La recherche indique que les substances psychédéliques possèdent un potentiel thérapeutique, mais les effets délétères possibles sont insuffisamment examinés. Cette étude exploratoire non contrôlée examine la performance de la mémoire de travail (MT) et l’activité neurophysiologique liée à la MT avant et après l’exposition à la psilocybine ou à la 3,4-méthylènedioxyméthamphétamine (MDMA).

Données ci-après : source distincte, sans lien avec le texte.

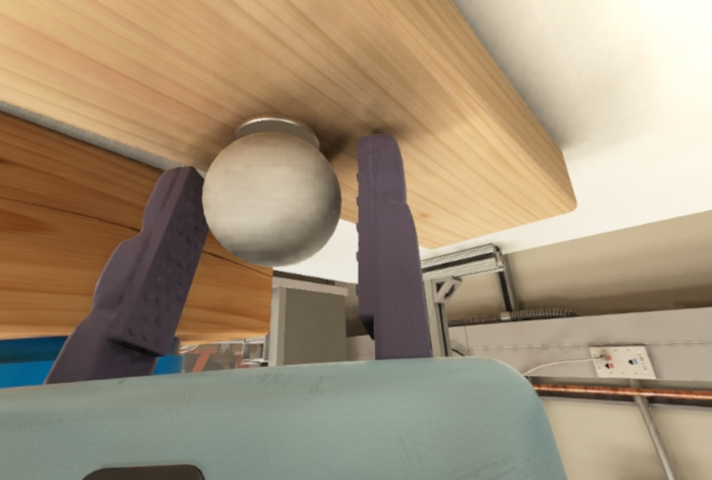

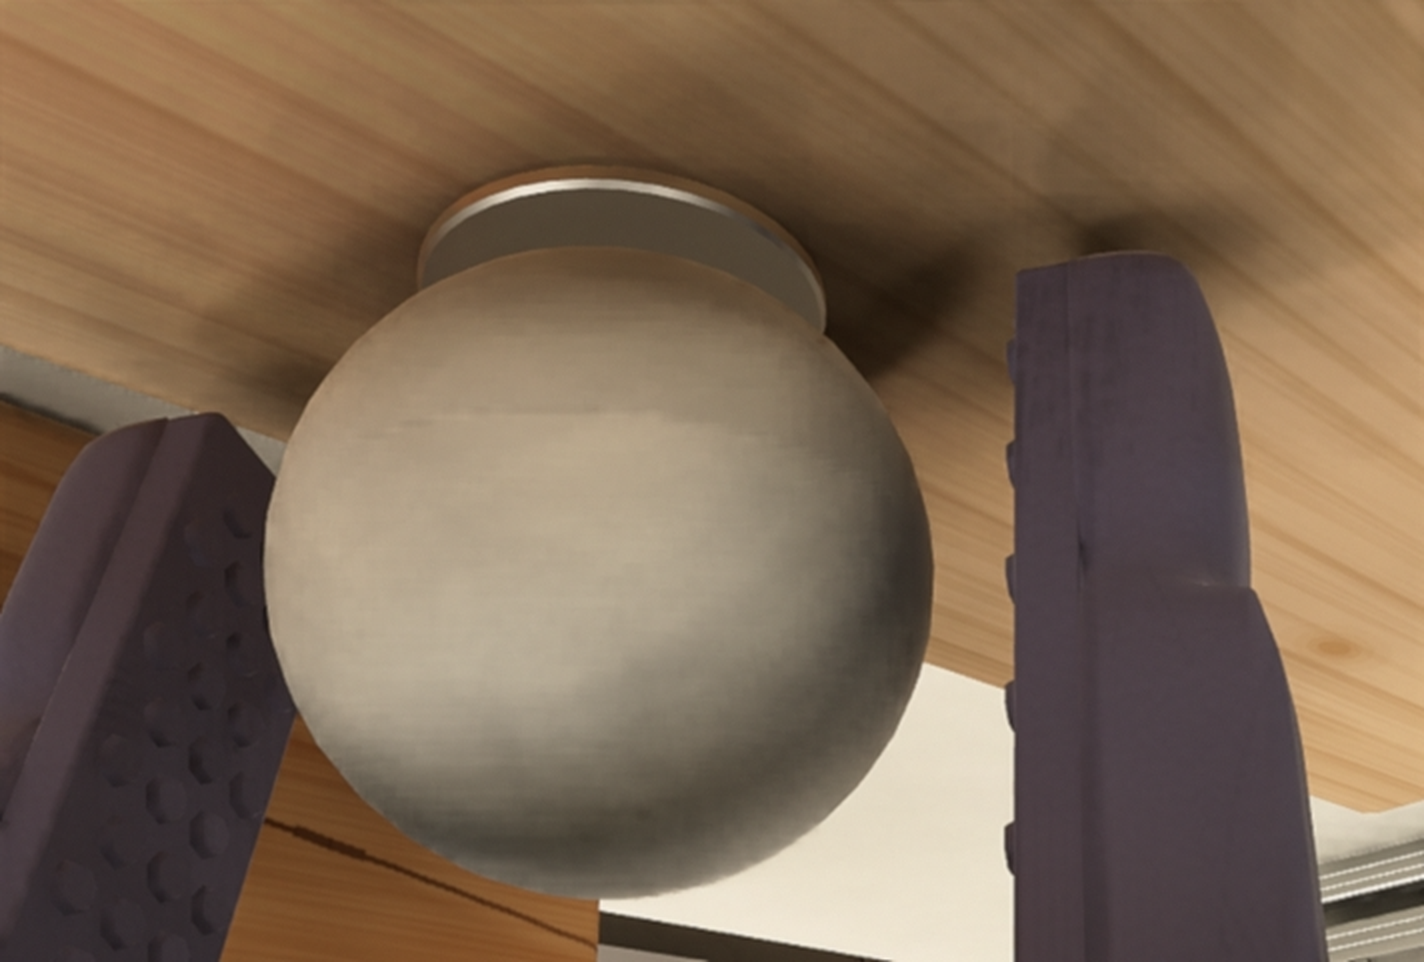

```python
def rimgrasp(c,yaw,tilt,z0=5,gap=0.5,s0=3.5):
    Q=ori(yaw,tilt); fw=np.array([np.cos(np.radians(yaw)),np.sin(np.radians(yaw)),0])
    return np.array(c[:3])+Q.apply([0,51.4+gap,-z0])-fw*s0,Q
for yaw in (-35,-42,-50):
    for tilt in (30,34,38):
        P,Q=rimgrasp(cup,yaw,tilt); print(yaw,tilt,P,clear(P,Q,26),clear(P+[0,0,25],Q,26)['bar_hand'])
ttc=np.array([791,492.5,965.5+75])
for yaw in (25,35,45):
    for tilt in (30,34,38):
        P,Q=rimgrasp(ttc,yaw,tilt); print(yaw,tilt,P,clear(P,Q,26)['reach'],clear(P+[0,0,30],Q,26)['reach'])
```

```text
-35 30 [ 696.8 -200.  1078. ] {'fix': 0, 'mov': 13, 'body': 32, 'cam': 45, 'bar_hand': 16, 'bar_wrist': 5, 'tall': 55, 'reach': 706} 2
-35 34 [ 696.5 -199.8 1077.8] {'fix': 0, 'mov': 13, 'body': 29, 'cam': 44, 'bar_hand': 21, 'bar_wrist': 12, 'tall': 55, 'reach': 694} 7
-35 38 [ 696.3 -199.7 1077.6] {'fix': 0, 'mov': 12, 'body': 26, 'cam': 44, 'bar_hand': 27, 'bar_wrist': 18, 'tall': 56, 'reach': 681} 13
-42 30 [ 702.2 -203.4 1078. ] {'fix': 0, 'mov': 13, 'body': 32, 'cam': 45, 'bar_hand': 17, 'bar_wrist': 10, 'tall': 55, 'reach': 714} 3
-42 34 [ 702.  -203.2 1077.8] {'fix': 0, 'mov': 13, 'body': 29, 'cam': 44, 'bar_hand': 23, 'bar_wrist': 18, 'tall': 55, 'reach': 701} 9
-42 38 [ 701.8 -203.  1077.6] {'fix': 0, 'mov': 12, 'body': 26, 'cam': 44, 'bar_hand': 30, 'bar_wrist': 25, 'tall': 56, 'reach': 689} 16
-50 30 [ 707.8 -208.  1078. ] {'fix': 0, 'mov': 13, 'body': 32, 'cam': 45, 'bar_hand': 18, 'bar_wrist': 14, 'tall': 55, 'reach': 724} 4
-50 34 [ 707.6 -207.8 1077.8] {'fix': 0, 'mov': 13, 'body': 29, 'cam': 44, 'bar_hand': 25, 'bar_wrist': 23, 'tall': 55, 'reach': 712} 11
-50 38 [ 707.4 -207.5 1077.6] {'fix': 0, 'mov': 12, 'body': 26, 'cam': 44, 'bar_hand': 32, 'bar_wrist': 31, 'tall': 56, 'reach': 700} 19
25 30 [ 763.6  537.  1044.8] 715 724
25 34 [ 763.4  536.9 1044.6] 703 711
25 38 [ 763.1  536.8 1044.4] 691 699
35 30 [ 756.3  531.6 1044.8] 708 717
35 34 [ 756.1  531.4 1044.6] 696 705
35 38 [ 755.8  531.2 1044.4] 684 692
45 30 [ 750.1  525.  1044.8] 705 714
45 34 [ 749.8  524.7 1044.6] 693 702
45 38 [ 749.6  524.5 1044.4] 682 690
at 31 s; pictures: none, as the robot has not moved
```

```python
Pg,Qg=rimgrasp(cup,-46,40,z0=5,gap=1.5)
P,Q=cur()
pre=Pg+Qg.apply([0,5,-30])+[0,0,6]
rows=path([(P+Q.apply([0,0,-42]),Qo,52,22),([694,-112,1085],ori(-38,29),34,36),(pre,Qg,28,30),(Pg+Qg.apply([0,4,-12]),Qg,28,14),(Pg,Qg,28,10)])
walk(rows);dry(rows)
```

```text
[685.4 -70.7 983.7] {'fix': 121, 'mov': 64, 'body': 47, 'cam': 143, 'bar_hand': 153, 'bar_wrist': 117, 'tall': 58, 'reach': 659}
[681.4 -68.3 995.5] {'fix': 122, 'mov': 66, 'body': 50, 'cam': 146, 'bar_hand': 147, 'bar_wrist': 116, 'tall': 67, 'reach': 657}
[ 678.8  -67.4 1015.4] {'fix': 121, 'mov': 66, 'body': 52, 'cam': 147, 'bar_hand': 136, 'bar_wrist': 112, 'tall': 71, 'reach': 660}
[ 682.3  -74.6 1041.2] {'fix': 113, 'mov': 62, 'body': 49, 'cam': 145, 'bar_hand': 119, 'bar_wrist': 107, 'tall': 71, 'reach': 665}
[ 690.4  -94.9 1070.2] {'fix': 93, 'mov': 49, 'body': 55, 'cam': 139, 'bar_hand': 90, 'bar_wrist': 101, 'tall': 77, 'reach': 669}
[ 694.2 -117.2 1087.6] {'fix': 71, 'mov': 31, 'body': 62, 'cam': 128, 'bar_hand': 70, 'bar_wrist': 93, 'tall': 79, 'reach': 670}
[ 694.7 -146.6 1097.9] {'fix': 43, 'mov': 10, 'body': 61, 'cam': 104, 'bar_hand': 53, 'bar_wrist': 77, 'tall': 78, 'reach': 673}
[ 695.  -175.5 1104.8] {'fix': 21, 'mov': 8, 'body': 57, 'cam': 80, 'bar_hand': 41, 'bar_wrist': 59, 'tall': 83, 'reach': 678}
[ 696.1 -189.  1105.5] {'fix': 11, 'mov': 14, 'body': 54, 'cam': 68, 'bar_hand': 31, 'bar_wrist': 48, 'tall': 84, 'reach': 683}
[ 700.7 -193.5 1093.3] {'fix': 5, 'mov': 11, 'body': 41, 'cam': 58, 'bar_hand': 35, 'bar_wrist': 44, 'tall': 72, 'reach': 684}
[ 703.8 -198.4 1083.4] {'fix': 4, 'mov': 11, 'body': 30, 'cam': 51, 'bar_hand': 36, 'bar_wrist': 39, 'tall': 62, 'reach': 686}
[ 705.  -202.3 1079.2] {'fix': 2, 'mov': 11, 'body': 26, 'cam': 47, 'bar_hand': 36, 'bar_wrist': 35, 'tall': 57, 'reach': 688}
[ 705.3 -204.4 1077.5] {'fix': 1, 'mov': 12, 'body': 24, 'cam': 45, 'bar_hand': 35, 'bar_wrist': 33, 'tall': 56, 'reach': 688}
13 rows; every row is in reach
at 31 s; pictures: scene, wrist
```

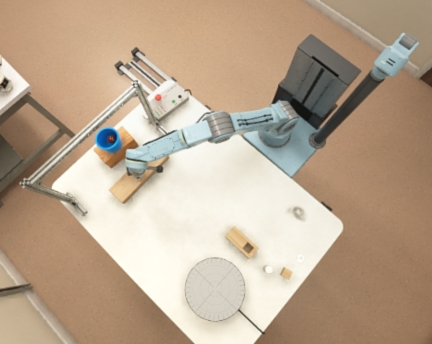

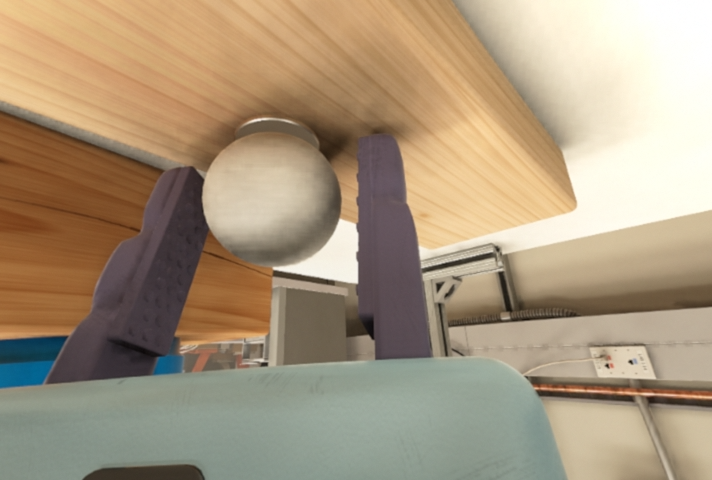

Les participants en bonne santé sont exposés à une dose unique de psilocybine ou de MDMA (données analysées pour 29 participants pour chaque substance, 16 recevant les deux substances après une période de sevrage de plus de 3 mois). Entre 1 et 16 jours avant la prise et 5 à 16 jours après la prise, les participants réalisent une tâche de MT 3back et un enregistrement d’électroencéphalographie (EEG) les yeux fermés au repos, ainsi qu’un 3back lors d’un suivi à distance de 3 mois.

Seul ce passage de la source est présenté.